Closed kkkkk001 closed 8 months ago

kkkkk001 commented 9 months ago

Describe the bug I'm trying to use the EdgeHistogram kernel with the MUTAG dataset. When calling the transform method on the test set, the following error raises: "TypeError: each element of X must be either a graph object or a list with at least a graph like object and node labels dict ". Following the example in the repository about the WeisfeilerLehman kernel, I first call the fit_transform method on the training set, then call the transform method on the test set. The fit_transform method works well, but the transform method reports TypeError.

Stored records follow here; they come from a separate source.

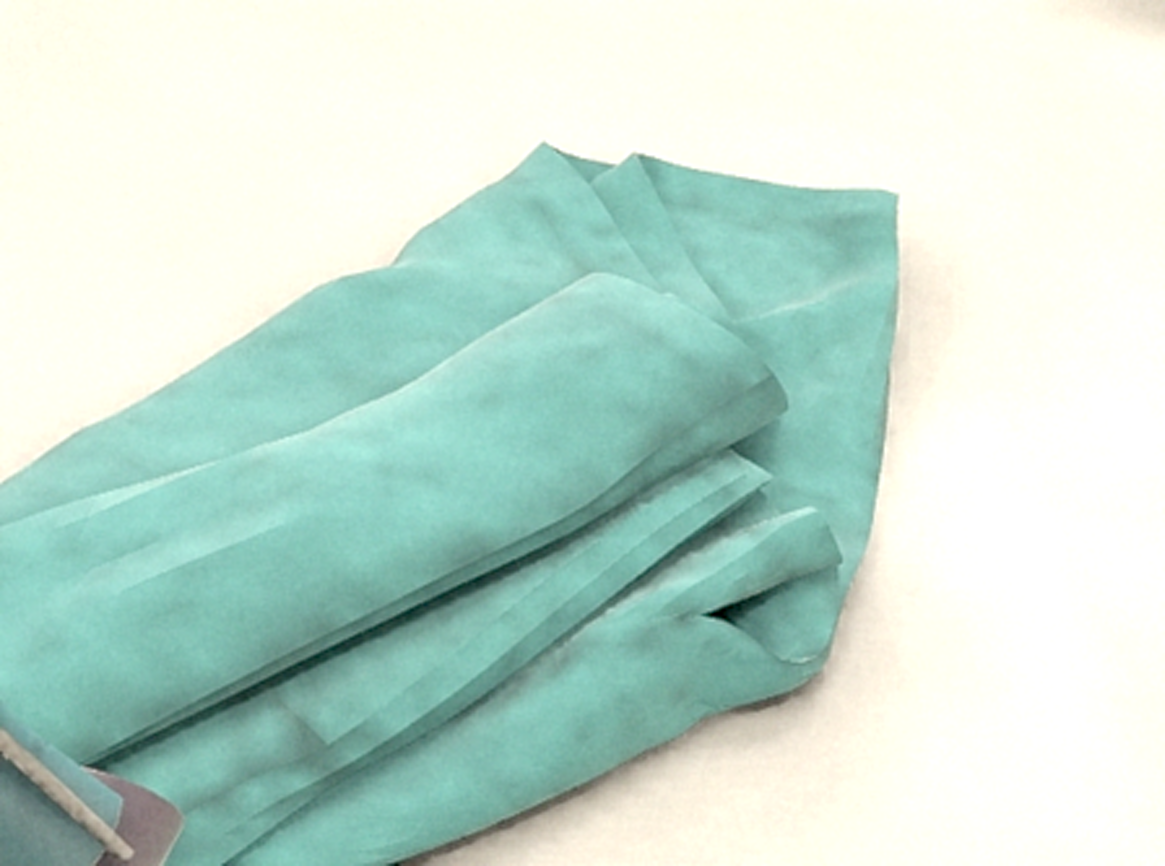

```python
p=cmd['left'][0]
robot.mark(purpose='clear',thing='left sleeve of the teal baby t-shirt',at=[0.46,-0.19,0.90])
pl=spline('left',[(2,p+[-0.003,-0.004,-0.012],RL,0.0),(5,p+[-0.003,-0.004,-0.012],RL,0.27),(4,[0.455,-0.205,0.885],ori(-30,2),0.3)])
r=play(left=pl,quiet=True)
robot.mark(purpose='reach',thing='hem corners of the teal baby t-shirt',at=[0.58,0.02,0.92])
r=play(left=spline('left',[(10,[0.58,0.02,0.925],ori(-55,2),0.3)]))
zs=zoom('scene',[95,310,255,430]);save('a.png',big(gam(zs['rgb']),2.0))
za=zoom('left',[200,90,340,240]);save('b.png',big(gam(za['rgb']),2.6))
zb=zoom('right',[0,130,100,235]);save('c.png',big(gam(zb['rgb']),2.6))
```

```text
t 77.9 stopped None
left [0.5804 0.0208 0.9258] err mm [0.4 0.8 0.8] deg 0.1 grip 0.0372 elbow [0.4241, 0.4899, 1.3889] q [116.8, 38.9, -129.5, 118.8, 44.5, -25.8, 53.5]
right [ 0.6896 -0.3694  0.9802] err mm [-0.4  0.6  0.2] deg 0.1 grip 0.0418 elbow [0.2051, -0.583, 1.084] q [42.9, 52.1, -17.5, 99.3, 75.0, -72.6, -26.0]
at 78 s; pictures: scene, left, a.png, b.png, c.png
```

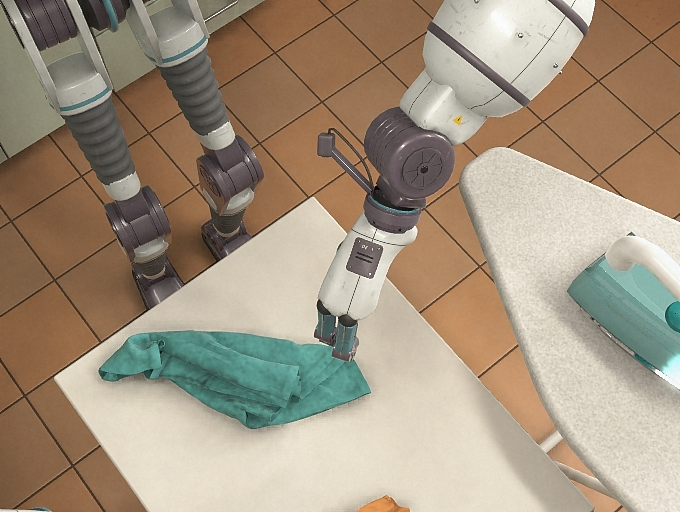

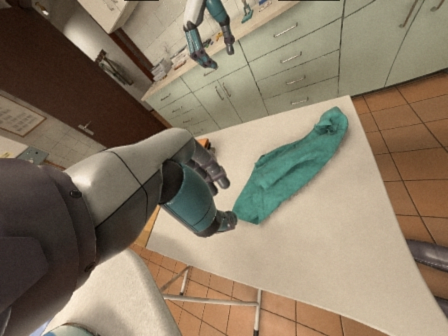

To Reproduce Steps to reproduce the behavior: from grakel.datasets import fetch_dataset from grakel.kernels import WeisfeilerLehman, EdgeHistogram

MUTAG = fetch_dataset("MUTAG", verbose=False) G, y = MUTAG.data, MUTAG.target

G_train, G_test, y_train, y_test = train_test_split(G, y, test_size=0.1, random_state=42) gk = WeisfeilerLehman(n_iter=4, base_graph_kernel=EdgeHistogram, normalize=True) K_train = gk.fit_transform(G_train) K_test = gk.transform(G_test)

Expected behavior A clear and concise description of what you expected to happen. I'm wondering why transform failed but fit_transform didn't. I'd like to ask how to use the EdgeHistogram kernel.

giannisnik commented 9 months ago

Hi @kkkkk001 ,

First of all, keep in mind that it doesn't make sense to combine the Weisfeiler-Lehman framework with the edge histogram kernel since the latter compares the edge labels of the two graphs with each other and those labels remain unchanged across the different iterations of the Weisfeiler-Lehman (only the node labels are updated). Still, the code you shared is supposed to produce a kernel matrix even if edge labels are compared multiple times to each other. Thanks for letting us know. We will fix this bug in the next version of the package.